The boundary dispute between India and Nepal has heated up once again after the Nepali government last week announced a new currency note featuring a map that shows three border areas claimed by New Delhi.
The dispute involves the territories of Kalapani, Lipulekh and Limpiyadhura, which are currently under Indian control.
The new map adds 335 square kilometres of land to Nepal, and the country’s central bank is expected to take up to a year to print and issue the new note.
India’s Foreign Minister S Jaishankar slammed Nepal’s decision, saying it will not change the reality on the ground.
“Our position is very clear. With Nepal, we are having discussions about our boundary matters through an established platform. In the middle of that, they unilaterally took some measures on their side,” Jaishankar told media persons.
“But by doing something on their side, they are not going to change the situation between us or the reality on the ground,” he added. The boundary dispute between the two countries began to escalate after New Delhi issued a political map in November 2019 that placed the contested area within India’s territory.
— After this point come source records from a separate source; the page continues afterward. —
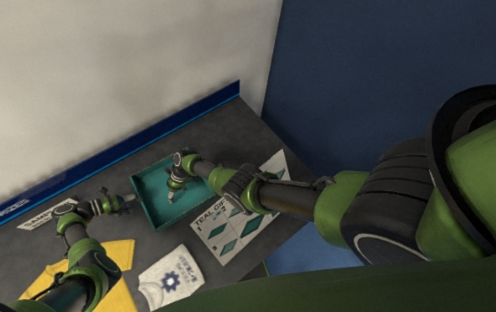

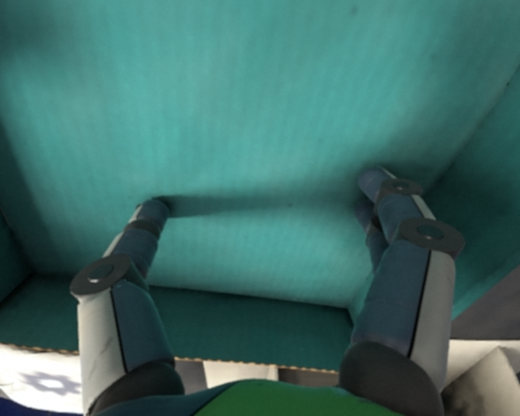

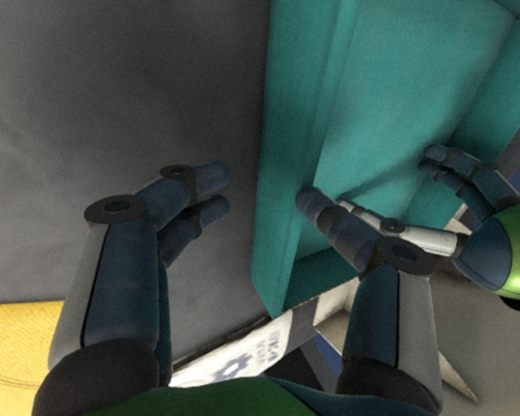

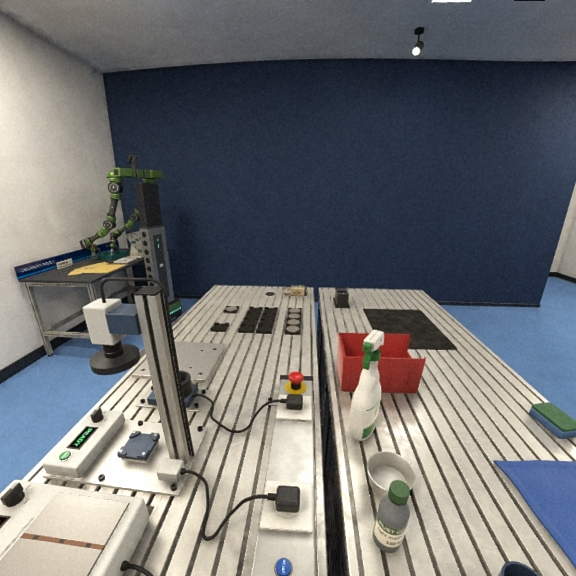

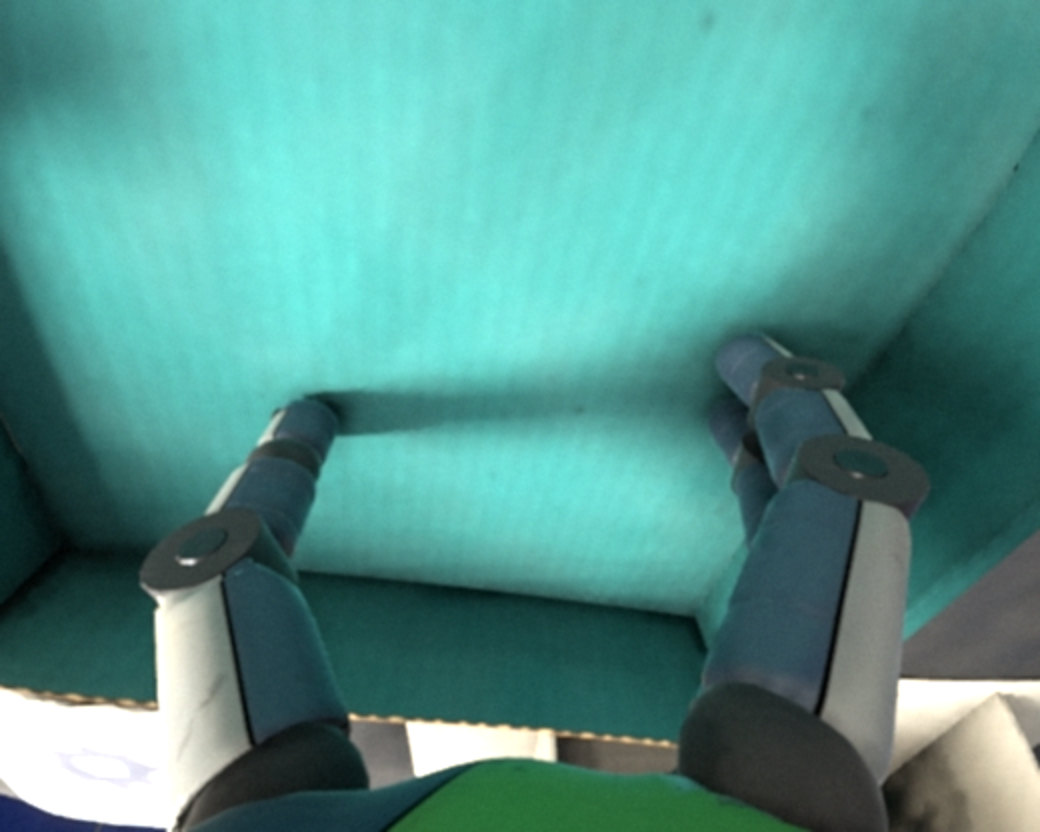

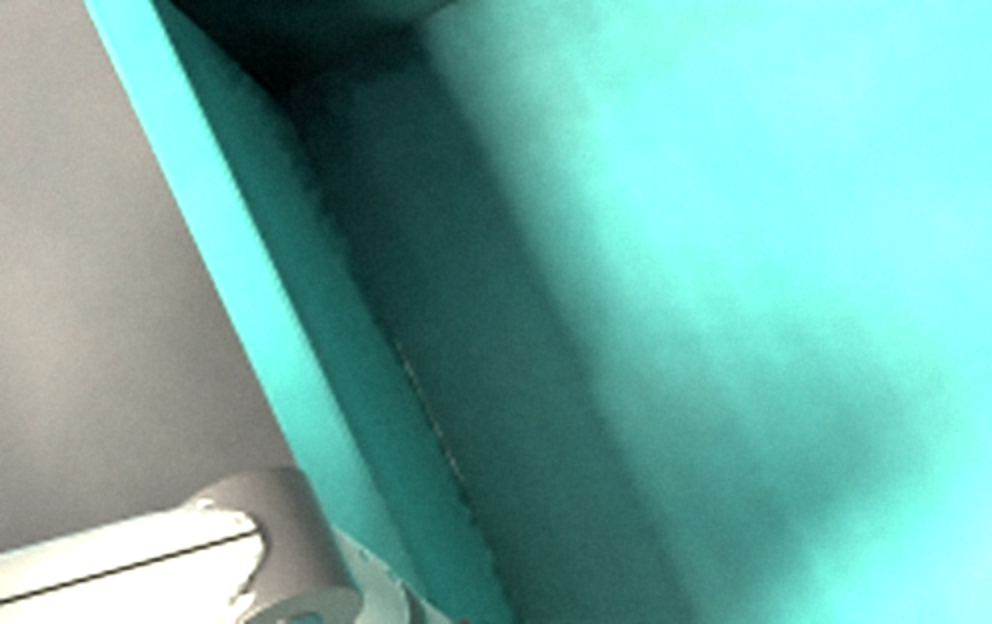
Relations became more strained when India inaugurated an 80-kilometer-long roadway that passes through Lipulekh, a disputed area that lies at the strategic Nepal-India-China tri-junction.
The unilaterally built motorway links India’s Uttarakhand state to Tibet’s Kailash Mansarovar via the Lipulekh Pass, a territory historically claimed by Nepal and considered one of the shortest and most practicable trade routes between India and China.
The small Himalayan nation challenged India’s inauguration of the road by publishing a new map showing the contested areas – including the areas of Kalapani, Lipulekh and Limpiyadhura – as lying inside Nepal’s borders.
Nepal, which was never under colonial rule, has long claimed these areas in accordance with the 1816 Sugauli treaty with the British Raj following the Anglo-Nepalese (Gurkha) War.
The treaty recognized the Kali River as Nepal’s western boundary with India and the land lying east of the river is Nepalese territory. However, these areas have been under India’s administrative control since the early 1960s.